Паренек пожал плечами и, открыв дверь предбанника, почти втолкнул меня во влажный, пахнущий еловой хвоей и горьковатым дымком пар.
– Лекцию потом читать будешь, сперва в себя приди. Вещи для твоего должника я принесу и в предбаннике оставлю, заодно и тебе подыщу чего. Вроде бы я видел в сундуке с одеждой такой замечательный червленый сарафан с вышивкой…
– Не посме-е-е-ешь! – протянула я, готовясь отвесить Ветру подзатыльник.
Тот только улыбнулся и плотно прикрыл за мной дверь.
И вот так всегда.
– Было бы забавно посмотреть на тебя в девичьем сарафанчике, вышитой сорочке и красных сапожках, – раздался из угла предбанника голос Ладислава, который как раз успел стащить с себя куртку и широкий пояс и сейчас, кряхтя, стягивал добротные сапоги. – Еще бы ленту в косу да кокошник жемчуговый на голову, но вот беда, – он поднял на меня усталый взгляд, – косу ты отрезала, да и кокошника наверняка в твоем сундуке с приданым днем с огнем не отыщешь.
– Мож, еще корону в том сундуке поискать, а? – вздохнула я, снимая через голову теплую шерстяную рубашку и принимаясь разуваться. Благо сделать мне это оказалось гораздо проще, чем Ладиславу – на ногах были не промокшие сапоги, а малость потертые, залатанные на голенищах валенки. В сочетании с мужскими стегаными штанами и мужской же рубашкой получалось зрелище на редкость неприглядное, но до красоты ли сейчас?
– Корону тоже можно. – Ладислав с трудом поднялся со скамейки, стягивая нижнюю рубашку через голову. – Она бы отменно подошла к твоему костюму. И чем дороже – тем лучше, при взгляде на такое любой скоморох от зависти взвоет.
Я не то засмеялась, не то закашлялась, представив себя с венцом из «черного серебра» и разодетой в подобные крестьянские вещи. Снежный дворец за полчаса вымер бы не то от ужаса, не от смеха, если бы королева вздумала прогуляться в таком виде. Кстати, не такая уж плохая мысль – надо будет по возвращении купить на торговой площади валенки. Мужской рабочий костюм я, так и быть, где-нибудь отыщу. Да хоть у одного из слуг выпрошу…
– Может, и правда стоит иногда скоморохом подрабатывать, особенно когда вместо денег в кармане дырка от бублика, а колдовать по ряду причин не удается? – задумчиво протянула я, отводя взгляд от Ладислава и стягивая с себя штаны. Нижнюю сорочку сниму в бане – все равно ее стирать, а там на полках помимо веничков и шаек должны и полотенца льняные быть.
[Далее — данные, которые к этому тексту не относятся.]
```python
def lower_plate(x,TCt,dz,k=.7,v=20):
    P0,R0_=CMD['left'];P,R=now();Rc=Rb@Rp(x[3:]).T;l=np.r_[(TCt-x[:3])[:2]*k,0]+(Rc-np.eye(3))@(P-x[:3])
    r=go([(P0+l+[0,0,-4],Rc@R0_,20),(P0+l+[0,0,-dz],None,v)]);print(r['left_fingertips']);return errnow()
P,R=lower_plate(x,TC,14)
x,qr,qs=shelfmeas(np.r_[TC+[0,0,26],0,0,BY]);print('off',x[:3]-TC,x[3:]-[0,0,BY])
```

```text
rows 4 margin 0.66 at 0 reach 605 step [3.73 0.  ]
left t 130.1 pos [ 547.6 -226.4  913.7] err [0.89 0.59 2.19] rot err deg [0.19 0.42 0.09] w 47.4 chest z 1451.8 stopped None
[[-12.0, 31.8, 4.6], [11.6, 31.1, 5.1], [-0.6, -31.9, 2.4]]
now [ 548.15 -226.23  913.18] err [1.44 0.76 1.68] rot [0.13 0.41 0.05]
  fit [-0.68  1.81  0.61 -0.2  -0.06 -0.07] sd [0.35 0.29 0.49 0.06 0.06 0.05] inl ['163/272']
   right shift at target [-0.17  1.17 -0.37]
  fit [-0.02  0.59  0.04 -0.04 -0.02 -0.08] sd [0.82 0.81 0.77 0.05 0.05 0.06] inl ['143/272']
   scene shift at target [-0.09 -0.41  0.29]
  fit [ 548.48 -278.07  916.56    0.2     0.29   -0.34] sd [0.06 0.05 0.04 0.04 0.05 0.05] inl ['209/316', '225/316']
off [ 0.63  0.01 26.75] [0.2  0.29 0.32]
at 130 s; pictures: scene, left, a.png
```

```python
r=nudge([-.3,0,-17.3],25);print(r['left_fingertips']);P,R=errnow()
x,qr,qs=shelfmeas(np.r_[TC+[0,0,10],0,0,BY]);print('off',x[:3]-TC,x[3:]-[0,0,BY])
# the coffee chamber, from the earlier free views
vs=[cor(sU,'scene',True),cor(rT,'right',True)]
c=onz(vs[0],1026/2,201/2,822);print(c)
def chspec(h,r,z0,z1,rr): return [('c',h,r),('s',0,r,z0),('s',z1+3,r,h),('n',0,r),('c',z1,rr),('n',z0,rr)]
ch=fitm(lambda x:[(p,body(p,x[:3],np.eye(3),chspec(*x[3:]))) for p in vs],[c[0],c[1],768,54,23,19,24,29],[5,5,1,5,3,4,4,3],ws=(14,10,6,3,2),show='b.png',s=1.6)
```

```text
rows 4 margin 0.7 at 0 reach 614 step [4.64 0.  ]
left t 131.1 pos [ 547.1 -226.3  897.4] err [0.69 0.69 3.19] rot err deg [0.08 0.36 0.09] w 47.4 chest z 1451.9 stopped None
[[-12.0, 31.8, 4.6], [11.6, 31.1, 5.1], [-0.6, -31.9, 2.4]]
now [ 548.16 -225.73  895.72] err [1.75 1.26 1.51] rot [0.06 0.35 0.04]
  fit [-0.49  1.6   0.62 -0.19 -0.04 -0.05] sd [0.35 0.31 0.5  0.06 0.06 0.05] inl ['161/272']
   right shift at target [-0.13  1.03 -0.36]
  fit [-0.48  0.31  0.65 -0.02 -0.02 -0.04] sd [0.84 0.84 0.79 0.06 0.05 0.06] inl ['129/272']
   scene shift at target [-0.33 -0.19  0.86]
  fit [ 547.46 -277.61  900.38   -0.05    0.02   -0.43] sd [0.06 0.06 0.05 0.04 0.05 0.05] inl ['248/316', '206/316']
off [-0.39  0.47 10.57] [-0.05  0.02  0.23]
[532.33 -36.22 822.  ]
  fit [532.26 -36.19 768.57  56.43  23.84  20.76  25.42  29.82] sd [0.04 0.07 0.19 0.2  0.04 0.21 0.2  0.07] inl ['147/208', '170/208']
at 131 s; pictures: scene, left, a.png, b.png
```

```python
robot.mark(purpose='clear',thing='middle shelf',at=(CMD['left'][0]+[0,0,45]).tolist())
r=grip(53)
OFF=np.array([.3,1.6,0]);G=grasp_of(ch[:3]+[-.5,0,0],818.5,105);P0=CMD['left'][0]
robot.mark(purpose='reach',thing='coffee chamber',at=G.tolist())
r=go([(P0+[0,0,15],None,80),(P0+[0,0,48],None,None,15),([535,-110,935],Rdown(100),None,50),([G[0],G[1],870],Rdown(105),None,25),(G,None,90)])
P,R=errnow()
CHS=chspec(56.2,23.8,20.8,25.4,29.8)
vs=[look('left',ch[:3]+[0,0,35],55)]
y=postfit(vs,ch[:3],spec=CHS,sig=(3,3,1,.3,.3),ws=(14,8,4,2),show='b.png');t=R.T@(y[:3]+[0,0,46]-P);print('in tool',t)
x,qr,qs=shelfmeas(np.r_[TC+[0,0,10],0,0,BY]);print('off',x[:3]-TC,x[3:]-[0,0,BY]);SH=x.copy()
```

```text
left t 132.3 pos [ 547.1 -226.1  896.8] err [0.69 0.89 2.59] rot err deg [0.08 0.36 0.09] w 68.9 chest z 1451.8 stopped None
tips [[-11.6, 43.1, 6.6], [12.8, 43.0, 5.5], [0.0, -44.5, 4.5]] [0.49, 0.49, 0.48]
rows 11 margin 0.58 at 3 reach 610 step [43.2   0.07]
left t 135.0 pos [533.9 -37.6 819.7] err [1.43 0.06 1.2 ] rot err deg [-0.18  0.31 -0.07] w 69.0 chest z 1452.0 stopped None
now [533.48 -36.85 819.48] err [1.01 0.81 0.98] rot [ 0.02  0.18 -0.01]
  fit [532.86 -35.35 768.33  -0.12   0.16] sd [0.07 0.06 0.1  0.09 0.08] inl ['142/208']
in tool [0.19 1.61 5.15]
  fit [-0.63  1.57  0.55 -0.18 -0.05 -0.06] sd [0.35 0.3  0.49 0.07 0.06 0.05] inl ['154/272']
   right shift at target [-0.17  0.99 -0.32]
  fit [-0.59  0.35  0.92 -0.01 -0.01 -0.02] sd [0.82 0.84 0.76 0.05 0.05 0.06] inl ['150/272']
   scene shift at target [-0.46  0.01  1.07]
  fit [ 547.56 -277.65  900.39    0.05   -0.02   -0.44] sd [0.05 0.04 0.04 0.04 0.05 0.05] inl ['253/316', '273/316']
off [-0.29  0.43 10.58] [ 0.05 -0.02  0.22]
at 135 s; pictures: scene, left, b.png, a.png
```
– Ну скоморохом тебя не факт, что пропустят – там у них конкуренция бешеная, если мне память не изменяет. И нищим на паперти тоже… Так что можешь это увлечением сделать. Для свободного времени и полного безденежья. Авось и сработает… – протянул некромант, продолжая неторопливо раздеваться.
Досматривать, что последует за ненавязчивой демонстрацией нижнего белья, я не стала, подхватив одно из чистых полотенец, лежащих на скамеечке, и скрываясь в заполненной влажным, душистым паром баньке.
Похоже, Ветерок не пожалел найденного в подполе избушки хлебного кваса – рядом с печью стоял на треть пустой распечатанный кувшинчик. Не дожидаясь, пока хлопнет входная дверь, закрываясь за Ладиславом, я набрала воды в шайку, плеснула в нее ковш крутого кипятку из чугунного котла и, взяв под мышку березовый веничек и небольшую мочалку, удалилась к одному из полков. Сквозь густой пар и видно-то толком ничего не было, а о том, что некромант все же приступил к помывочным процедурам, я поняла благодаря негромкому стуку и еле слышному матерку – похоже, Ладиславу пришлось похуже, чем мне. Я хотя бы наполненную водой шайку из рук не выронила.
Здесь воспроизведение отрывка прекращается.